(photo credit: Jim Faklis)

As the Timberwolves made their run on the West’s leading Houston Rockets, the bench was as active as it’s ever been.

The Wolves were down by as many as 25 points and suddenly were within five. Gorgui Dieng had gotten into a skirmish with one of the NBA’s all-time great point guards. All of this happening while the Wolves are desperately trying to position themselves for the postseason.

Stuff was happening in every way imaginable, and all Jimmy Butler could do was watch.

It’s been like that for a while. Butler has been out since late February with a torn meniscus, but Sunday was the first time Butler had been seen in Minnesota in nearly a month.

Even the practices, film sessions and constant repetition Tom Thibodeau has become famous for. Butler misses all of it.

“At the time you get really pissed off you have to do it but now I miss it, because I’m not with my guys,” Butler said on Sunday.

And if words don’t do Butler’s desire to return justice, a report from Monday might do the trick.

The Timberwolves aren’t the same without Butler, but it hasn’t all been bad.

“A guy like Jimmy, you don’t replace him individually, you have to do it collectively,” Thibodeau said soon after the injury announcement.

It’s been bumpy, but the Timberwolves are trying to win collectively.

Over the past nine games, the Timberwolves are 4-5 but have seen some vital progress from some key individual pieces over that stretch. Karl-Anthony Towns has played some of his best two-way basketball of the season, Nemanja Bjelica has emerged as starting-caliber that can play either forward position and Jeff Teague has never looked healthier.

Without this, the stretch without Butler might have looked less like an in-context success and more like what happened earlier in the season.

The first time Butler missed action — he missed two games due to an illness in late October — the Timberwolves couldn’t have looked more lost.

They fell in 20-plus point losses to Indiana and Detroit — in fairness, the former is currently the No. 3 seed in the East and a surprise team in the NBA — giving up over 120 points in each contest.

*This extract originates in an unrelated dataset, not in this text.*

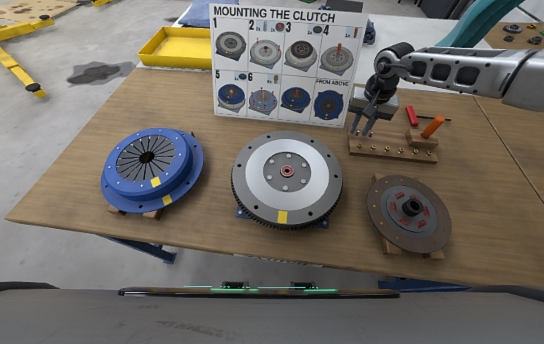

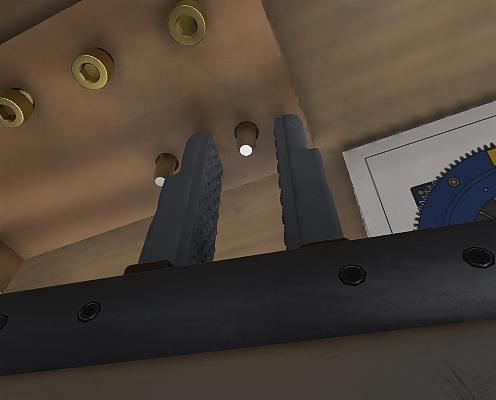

This time, it’s been a bit better. And Butler has noticed.

“I know my guys are going to stick this thing out and do what they’ve been doing to keep us in that race,” he said. “Whenever I come back, we’ll see what we have left in the tank.”

Butler’s right. Putting aside the losing record over this stretch, the difference between then and now is staggering. Keeping in mind the stupidly small sample size for the first stint, the good news remains that the Wolves are learning to adapt.

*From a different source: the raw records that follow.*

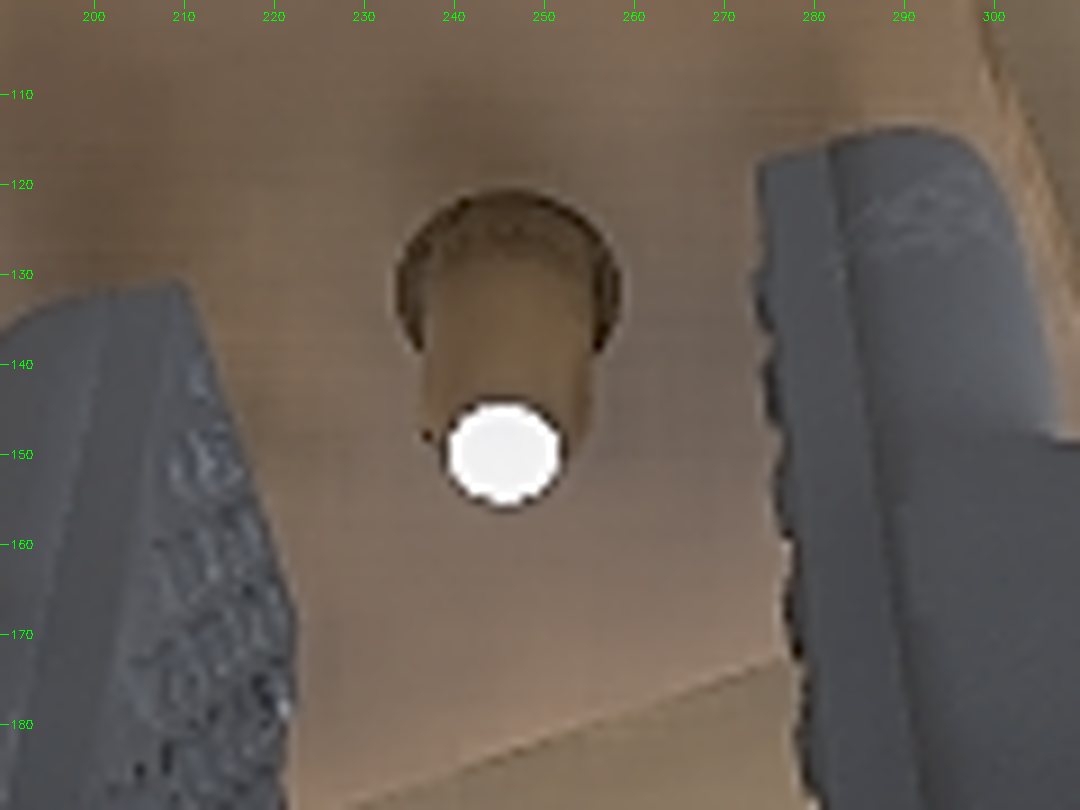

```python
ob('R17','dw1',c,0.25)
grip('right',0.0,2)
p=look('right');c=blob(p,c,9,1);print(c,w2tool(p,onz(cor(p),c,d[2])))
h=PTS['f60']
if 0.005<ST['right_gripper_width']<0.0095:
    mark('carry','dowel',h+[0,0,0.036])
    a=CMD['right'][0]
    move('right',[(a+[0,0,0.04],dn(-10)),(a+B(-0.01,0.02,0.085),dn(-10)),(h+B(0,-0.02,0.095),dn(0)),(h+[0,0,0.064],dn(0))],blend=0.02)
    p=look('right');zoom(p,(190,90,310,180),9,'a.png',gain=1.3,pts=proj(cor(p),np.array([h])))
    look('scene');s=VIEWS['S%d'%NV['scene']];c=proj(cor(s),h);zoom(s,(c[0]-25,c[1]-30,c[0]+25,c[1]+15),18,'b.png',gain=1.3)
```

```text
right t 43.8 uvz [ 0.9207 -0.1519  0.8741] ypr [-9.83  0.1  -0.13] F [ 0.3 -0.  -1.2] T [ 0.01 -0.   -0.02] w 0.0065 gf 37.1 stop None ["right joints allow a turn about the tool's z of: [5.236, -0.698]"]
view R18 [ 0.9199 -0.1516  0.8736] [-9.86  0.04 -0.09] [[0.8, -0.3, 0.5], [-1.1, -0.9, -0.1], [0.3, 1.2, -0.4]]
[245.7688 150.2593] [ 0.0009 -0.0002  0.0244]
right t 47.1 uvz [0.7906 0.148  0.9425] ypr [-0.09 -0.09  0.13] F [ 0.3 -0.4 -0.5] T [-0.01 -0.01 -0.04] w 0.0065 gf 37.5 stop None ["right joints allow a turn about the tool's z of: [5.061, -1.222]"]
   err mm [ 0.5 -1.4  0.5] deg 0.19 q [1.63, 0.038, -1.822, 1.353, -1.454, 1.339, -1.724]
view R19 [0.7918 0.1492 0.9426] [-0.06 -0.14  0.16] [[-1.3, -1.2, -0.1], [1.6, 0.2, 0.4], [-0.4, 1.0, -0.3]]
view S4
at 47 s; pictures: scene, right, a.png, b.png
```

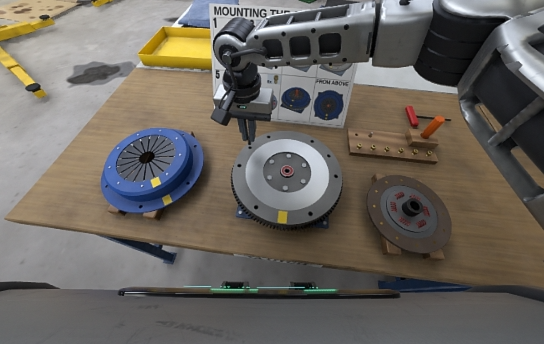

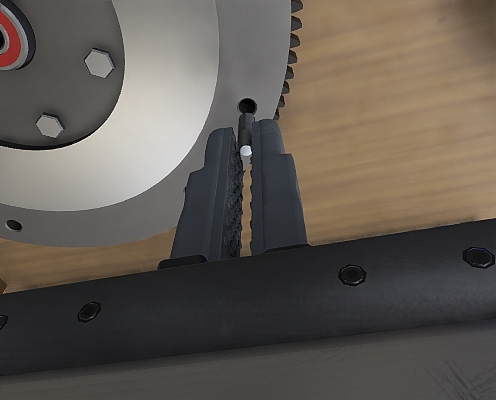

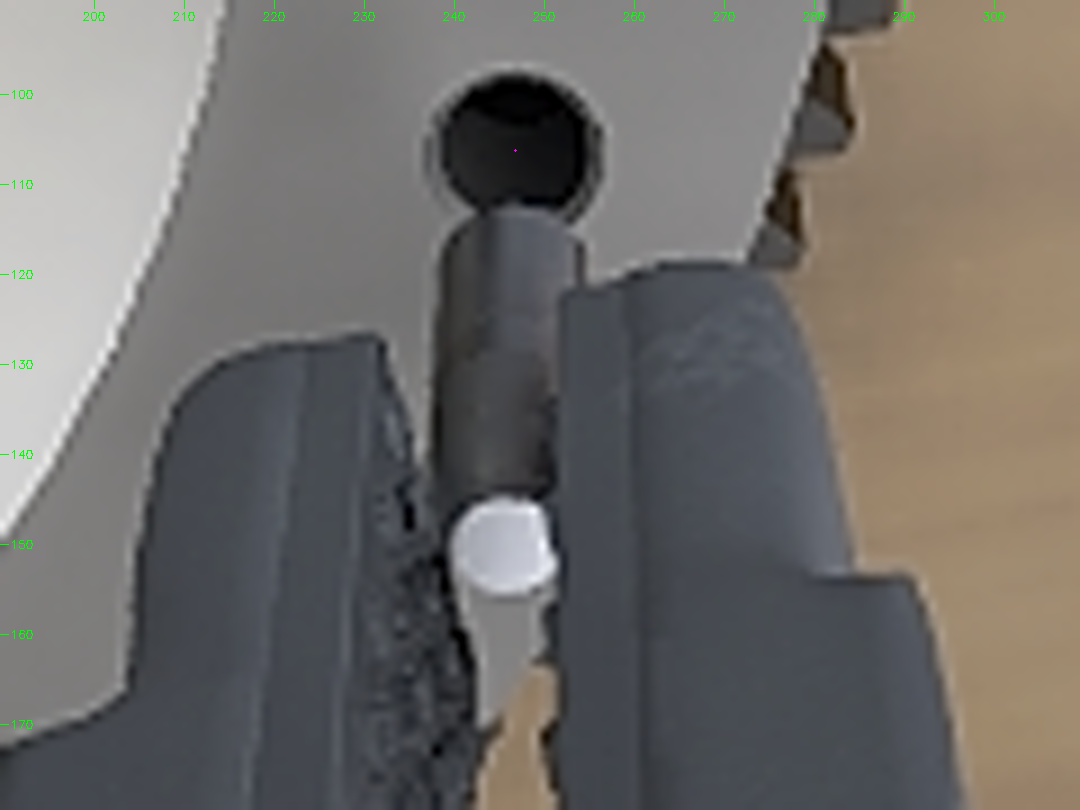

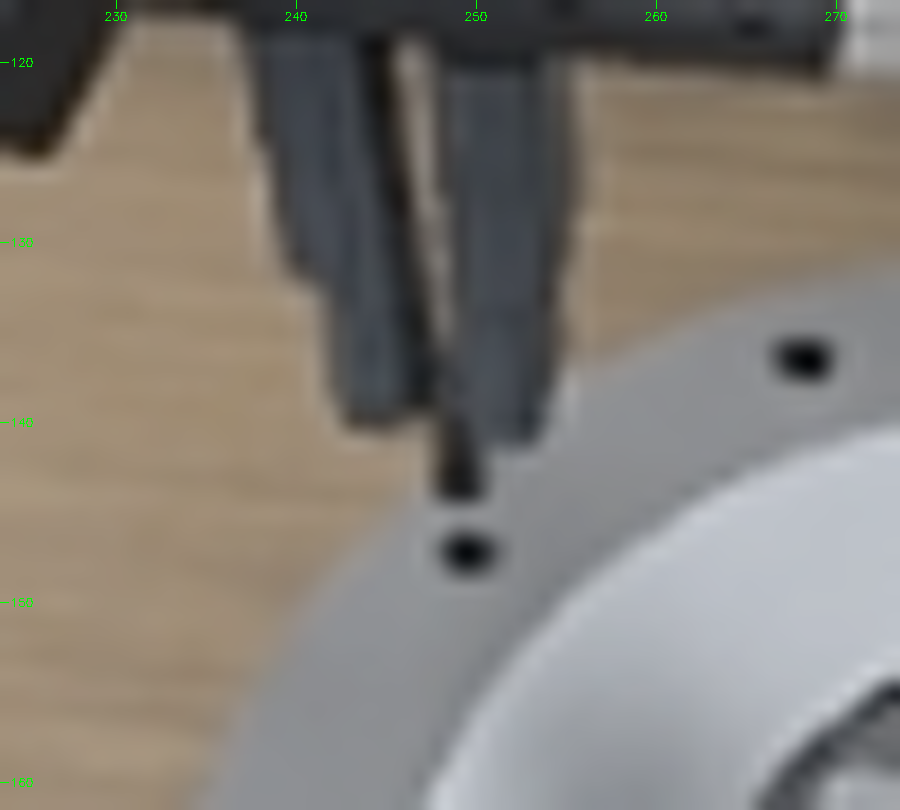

While the defensive rating is never particularly good with Butler out of the lineup, it hasn’t been terribly good with him healthy, either.

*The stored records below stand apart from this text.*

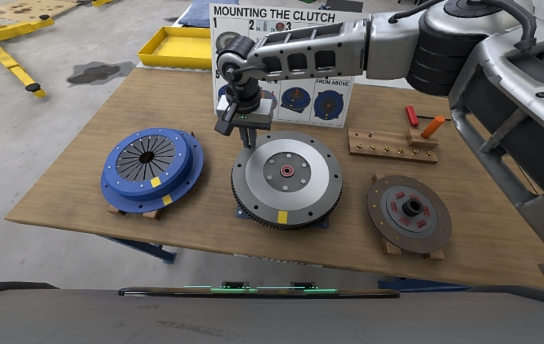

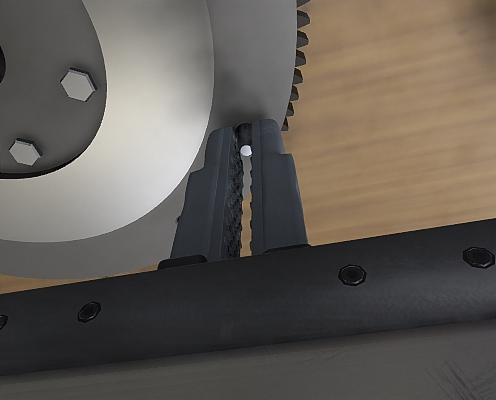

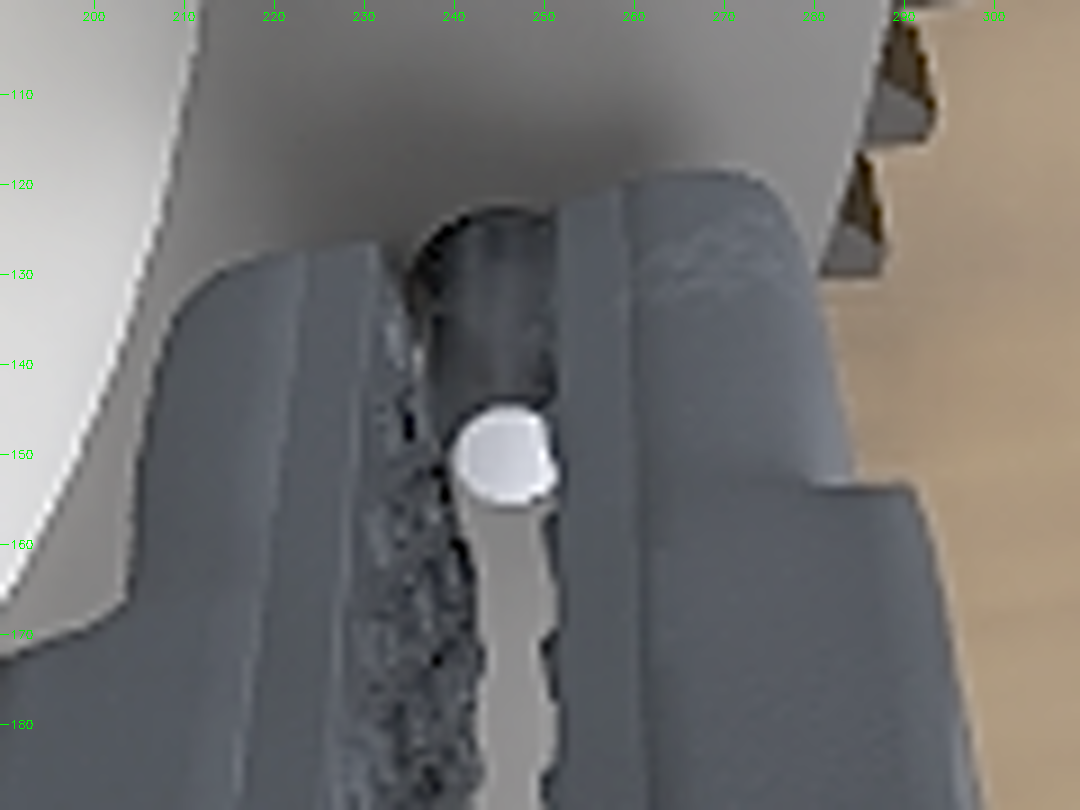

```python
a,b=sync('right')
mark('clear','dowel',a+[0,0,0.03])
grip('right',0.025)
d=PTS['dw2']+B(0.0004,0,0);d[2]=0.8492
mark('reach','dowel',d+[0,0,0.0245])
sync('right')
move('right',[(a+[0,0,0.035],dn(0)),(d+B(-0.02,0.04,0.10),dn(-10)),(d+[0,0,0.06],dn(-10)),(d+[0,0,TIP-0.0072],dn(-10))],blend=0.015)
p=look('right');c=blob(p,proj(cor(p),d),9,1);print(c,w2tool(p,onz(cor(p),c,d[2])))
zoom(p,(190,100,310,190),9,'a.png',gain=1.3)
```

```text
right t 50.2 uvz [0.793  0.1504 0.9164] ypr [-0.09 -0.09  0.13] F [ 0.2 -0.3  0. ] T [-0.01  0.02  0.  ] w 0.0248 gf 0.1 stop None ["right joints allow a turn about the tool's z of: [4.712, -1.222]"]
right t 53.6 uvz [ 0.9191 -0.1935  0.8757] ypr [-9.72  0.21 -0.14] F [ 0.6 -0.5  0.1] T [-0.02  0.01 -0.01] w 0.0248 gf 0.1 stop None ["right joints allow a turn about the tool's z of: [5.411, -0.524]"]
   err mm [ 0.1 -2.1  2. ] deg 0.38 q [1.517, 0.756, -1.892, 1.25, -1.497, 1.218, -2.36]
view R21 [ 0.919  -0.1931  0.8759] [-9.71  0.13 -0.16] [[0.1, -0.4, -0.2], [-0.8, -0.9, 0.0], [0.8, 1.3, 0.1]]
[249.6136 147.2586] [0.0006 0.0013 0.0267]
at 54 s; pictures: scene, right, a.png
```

The team’s defensive rating with him on the floor this season is 105.3, which would be good enough for 11th in the league. When he’s off the floor, that number balloons to 114.7 — last by a comfortable margin.

The good news that’s come in his absence is the Wolves seem to have worked out a way to defend at a superior level even with him off the floor.

It’s still bad defense, but it’s an improvement from where it was.

But Butler has been clear in the past: he is not a numbers guy. He just knows his team has improved.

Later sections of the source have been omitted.